Obtaining private insurance will be harder — if not impossible — for gas station that have existing or previous contaminations and will less likely receive payouts for future problems, Guilford said.
“There won't be much money to do a cleanup,” Guilford said.
One of the main providers of UST insurance — Zurich American Insurance — announced in June it would no longer provide new policies or renewals. The availability of private insurance continues to shrink, Guilford said.
Dominick Vallera, manager of the Shell Station on Capitol Avenue in Hartford, said he believes he has to self-insure because his station has a steel underground tank. The added cost will keep him from being competitive against the larger businesses, and he'll be forced to close.
“That will probably put us out, because it takes a lot of money to self-insure,” Vallera said. “It exceeds what is in our bank account.”
While gas stations scramble for insurance and face closure, the state general fund keeps all of the money from the gross receipts tax on vehicle fuel — at a rate that has tripled since it was first dedicated for UST in 1991. The gross receipts tax is one of the main reasons Connecticut gasoline prices are significantly higher than surrounding states.
It is the same fate for other taxes and fees that originally had other purposes, such as tobacco taxes, lottery purchases and taxes on casino slot revenue.
“The gas stations thought they essentially had a contract with the state of Connecticut to provide this service, and then the legislature went in and rewrote the agreement,” Guilford said.
The Connecticut Energy Efficiency Fund faced — but was spared from — a similar fate when the legislature took its programming money.
CEEF was established in 1998 with a fee from utility ratepayers to pay for programming to help businesses and homeowners become more energy efficient, such as home energy audits and financing for equipment upgrades.
Under Gov. John Rowland, CEEF lost $12 million to pay for a gap in the Department of Public Works budget. CEEF lost another $100 million under Gov. M. Jodi Rell to pay for a bonding initiative to balance the state budget.

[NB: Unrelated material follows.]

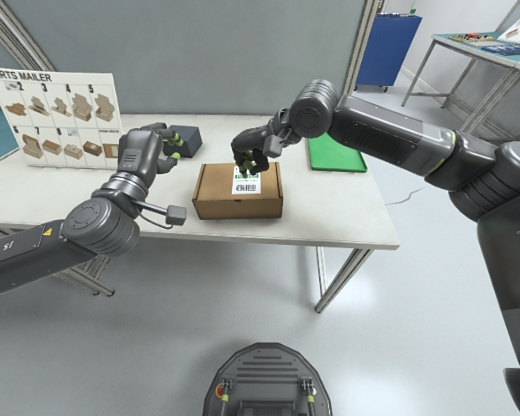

“You have to reduce all your funding,” said Richard Steeves, the first vice chair of the Connecticut Energy Efficiency Board, overseer of CEEF. “You still have the same fixed costs, but you have less money to do programming.”
Since CEEF's budget is set in September and the legislative raids don't start until the following spring, the organization would have to alter programming at the last minute, or even after it already started, Steeves said.

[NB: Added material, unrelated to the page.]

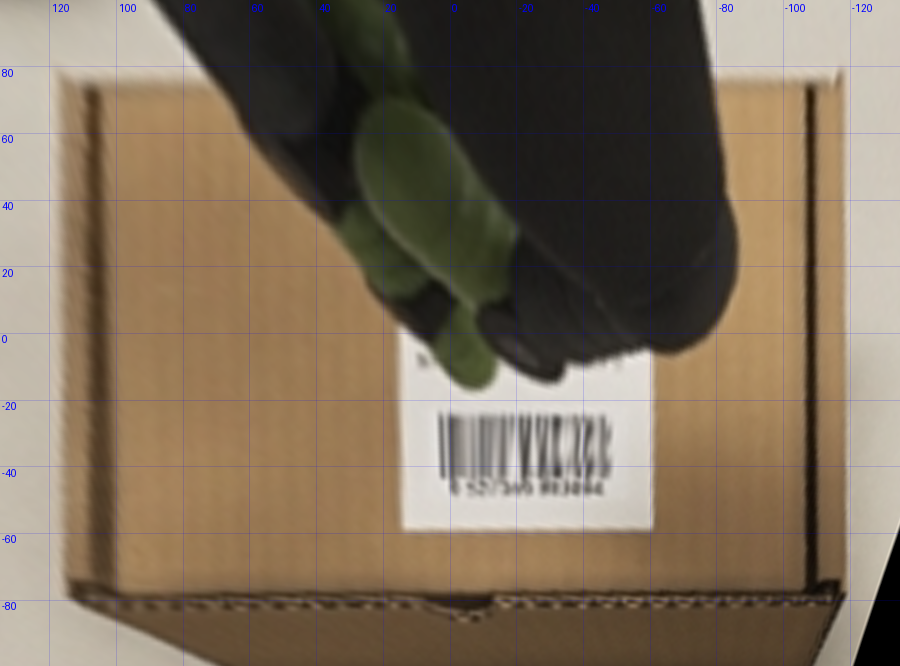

“We have all these grand plans, and it is not going to happen,” Steeves said. “You are always looking over your shoulder worrying if it is going to happen again.”

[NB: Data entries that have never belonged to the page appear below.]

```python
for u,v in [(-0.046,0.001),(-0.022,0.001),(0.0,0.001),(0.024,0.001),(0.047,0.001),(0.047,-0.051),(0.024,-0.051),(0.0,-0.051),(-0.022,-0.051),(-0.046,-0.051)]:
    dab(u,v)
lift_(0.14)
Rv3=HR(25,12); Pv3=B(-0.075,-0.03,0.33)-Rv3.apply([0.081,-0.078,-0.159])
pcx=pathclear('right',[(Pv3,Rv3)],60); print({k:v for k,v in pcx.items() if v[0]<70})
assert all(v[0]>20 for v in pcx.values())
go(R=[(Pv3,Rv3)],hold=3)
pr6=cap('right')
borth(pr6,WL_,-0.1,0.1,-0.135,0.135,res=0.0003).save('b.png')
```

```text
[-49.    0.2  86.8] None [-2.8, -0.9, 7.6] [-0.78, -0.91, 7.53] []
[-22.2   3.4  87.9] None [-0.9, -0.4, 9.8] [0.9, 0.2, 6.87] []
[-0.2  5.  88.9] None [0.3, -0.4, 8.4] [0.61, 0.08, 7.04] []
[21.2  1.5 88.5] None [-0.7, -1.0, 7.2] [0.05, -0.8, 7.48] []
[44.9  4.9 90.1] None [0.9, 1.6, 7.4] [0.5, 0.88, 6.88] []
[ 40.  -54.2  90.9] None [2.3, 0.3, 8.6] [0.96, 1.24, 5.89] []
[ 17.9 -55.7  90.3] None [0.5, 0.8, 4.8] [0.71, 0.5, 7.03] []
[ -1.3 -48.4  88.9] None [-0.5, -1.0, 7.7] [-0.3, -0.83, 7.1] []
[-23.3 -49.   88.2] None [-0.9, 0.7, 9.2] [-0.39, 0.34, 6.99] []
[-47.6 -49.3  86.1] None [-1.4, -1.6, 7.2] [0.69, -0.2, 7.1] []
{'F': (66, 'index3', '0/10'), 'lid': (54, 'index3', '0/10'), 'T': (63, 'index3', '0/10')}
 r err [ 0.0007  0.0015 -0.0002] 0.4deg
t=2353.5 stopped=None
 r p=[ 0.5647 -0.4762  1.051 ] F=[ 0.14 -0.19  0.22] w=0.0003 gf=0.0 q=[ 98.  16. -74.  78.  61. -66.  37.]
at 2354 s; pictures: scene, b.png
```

Fortunately for CEEF, current Gov. Dannel Malloy has made energy efficiency a priority for his administration. Dan Esty — Malloy's hand-picked commissioner for the Department of Energy & Environmental Protection — is the chairman of the Energy Efficiency Board.
That, and the problems associated with taking ratepayer funds for taxpayer purposes, should leave the CEEF money secure for the near future.
“This may be the first year where we don't have to worry about the raiding of the funds,” Steeves said.
The same commitment to energy efficiency isn't comforting to the gas station owners and other members of the Independent Connecticut Petroleum Association.
Malloy and the General Assembly are proposing a tax on the sale of heating oil to pay for increased efficiency programs for homes that use oil for heat. Homes and businesses heated with natural gas and electricity already pay into these CEEF programs through a fee on their utility bills.
Still stinging from the 21-year failure of the UST Fund, the ICPA members — who own gas stations and heating oil businesses — aren't buying the promise that a new heating oil tax will stay in the conservation fund, Guilford said.
“The reactions of people in my industry are 'You've got to be kidding!'” Guildford said.